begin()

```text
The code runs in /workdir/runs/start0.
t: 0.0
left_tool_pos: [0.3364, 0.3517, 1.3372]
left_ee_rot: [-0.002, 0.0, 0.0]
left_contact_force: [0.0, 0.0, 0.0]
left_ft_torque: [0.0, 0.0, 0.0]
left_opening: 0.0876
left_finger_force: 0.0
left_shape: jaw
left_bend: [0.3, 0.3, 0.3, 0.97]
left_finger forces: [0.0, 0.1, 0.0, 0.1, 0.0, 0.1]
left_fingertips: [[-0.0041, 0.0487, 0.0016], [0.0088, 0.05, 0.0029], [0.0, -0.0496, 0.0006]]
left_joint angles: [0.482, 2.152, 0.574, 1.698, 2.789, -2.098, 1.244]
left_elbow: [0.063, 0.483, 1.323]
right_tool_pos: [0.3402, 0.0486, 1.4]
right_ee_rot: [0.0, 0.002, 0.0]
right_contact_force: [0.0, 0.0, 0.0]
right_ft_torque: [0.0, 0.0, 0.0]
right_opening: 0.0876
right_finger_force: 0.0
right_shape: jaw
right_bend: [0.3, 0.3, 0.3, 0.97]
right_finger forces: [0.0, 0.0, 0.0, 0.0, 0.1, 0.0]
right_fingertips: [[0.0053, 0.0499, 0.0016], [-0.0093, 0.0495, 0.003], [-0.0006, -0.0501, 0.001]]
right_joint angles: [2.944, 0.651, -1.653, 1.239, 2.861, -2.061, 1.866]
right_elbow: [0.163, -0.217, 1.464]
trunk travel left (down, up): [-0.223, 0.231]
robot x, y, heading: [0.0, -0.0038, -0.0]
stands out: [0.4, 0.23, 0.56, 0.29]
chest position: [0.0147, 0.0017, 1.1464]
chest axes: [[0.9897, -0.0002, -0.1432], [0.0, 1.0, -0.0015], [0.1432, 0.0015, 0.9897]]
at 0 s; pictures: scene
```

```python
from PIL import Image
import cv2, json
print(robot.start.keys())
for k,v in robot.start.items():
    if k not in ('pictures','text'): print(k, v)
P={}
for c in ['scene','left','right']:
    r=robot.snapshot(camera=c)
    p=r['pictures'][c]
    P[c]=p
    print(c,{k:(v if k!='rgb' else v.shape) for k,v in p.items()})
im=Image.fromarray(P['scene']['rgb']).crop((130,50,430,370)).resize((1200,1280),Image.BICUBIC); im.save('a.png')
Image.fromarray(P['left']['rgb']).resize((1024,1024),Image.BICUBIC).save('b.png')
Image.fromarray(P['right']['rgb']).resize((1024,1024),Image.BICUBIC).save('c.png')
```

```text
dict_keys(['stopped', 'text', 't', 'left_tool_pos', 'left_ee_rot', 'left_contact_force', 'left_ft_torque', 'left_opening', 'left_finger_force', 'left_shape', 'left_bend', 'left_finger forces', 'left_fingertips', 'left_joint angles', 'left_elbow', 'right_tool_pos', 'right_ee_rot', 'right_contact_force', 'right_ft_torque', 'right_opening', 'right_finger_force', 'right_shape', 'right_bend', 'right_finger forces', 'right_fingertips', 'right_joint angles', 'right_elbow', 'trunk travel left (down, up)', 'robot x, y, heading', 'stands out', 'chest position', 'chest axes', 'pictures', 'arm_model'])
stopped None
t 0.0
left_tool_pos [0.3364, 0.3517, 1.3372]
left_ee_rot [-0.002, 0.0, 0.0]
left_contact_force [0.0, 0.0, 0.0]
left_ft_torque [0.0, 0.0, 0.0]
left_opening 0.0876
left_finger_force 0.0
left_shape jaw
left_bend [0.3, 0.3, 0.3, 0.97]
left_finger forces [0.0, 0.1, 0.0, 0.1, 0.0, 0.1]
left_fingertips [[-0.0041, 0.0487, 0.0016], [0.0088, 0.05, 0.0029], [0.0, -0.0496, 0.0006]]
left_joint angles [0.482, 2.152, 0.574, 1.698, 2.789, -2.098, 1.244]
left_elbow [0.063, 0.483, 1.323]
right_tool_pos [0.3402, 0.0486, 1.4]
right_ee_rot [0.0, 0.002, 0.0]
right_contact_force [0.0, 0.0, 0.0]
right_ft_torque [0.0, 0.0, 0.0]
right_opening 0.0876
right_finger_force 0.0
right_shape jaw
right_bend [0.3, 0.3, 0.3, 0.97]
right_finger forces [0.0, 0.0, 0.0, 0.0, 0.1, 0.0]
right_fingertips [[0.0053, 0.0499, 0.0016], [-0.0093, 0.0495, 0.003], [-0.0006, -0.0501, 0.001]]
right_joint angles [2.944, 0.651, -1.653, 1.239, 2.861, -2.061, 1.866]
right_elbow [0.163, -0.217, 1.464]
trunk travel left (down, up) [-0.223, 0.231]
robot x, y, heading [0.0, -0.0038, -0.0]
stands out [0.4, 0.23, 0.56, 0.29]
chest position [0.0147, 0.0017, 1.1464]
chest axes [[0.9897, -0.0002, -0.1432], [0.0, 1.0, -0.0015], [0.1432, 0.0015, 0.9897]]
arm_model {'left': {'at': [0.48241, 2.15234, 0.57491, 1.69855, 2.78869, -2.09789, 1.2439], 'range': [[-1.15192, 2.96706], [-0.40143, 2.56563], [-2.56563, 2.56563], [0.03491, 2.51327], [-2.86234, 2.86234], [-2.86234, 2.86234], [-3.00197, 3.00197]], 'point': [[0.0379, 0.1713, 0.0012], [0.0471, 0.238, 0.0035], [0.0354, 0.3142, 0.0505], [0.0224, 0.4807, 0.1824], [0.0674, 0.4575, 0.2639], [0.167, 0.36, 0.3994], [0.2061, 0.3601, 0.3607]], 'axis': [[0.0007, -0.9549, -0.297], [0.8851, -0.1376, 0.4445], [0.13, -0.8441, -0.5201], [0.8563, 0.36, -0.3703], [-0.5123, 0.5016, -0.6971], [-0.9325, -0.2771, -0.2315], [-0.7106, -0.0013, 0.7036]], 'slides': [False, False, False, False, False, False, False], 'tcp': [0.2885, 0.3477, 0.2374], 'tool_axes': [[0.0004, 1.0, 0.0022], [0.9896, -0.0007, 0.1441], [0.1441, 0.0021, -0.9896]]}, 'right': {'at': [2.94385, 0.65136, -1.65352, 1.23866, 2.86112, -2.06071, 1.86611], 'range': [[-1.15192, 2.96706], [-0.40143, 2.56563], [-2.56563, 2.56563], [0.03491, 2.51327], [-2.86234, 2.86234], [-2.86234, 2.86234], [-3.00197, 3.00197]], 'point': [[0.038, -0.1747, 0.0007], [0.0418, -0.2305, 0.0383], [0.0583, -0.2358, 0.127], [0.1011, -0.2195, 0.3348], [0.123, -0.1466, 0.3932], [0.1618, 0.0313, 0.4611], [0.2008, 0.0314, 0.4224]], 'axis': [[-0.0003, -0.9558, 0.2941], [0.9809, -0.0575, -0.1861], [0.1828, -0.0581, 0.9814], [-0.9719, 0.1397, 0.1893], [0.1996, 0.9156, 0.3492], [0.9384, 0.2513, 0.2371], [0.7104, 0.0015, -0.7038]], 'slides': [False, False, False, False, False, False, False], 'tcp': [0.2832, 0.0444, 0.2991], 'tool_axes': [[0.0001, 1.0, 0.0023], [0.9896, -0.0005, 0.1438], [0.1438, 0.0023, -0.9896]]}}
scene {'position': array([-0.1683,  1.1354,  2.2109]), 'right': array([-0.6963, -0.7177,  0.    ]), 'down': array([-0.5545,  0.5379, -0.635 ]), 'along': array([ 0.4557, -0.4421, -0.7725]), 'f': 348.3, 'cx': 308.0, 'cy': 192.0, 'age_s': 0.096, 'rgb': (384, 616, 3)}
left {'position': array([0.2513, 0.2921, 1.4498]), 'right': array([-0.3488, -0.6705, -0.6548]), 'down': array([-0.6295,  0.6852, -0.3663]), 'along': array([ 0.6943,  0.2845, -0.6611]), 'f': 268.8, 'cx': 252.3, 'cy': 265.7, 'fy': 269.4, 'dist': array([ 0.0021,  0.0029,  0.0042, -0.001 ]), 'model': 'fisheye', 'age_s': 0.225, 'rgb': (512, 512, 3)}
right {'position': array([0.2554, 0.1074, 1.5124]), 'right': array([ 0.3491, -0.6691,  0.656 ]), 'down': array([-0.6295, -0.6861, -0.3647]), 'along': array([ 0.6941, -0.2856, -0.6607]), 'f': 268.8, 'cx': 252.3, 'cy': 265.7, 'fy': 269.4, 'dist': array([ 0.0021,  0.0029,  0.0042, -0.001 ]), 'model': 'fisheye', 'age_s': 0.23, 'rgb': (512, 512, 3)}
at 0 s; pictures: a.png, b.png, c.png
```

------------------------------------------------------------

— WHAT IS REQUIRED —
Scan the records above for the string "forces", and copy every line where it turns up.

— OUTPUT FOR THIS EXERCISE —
left_finger forces: [0.0, 0.1, 0.0, 0.1, 0.0, 0.1]
right_finger forces: [0.0, 0.0, 0.0, 0.0, 0.1, 0.0]
dict_keys(['stopped', 'text', 't', 'left_tool_pos', 'left_ee_rot', 'left_contact_force', 'left_ft_torque', 'left_opening', 'left_finger_force', 'left_shape', 'left_bend', 'left_finger forces', 'left_fingertips', 'left_joint angles', 'left_elbow', 'right_tool_pos', 'right_ee_rot', 'right_contact_force', 'right_ft_torque', 'right_opening', 'right_finger_force', 'right_shape', 'right_bend', 'right_finger forces', 'right_fingertips', 'right_joint angles', 'right_elbow', 'trunk travel left (down, up)', 'robot x, y, heading', 'stands out', 'chest position', 'chest axes', 'pictures', 'arm_model'])
left_finger forces [0.0, 0.1, 0.0, 0.1, 0.0, 0.1]
right_finger forces [0.0, 0.0, 0.0, 0.0, 0.1, 0.0]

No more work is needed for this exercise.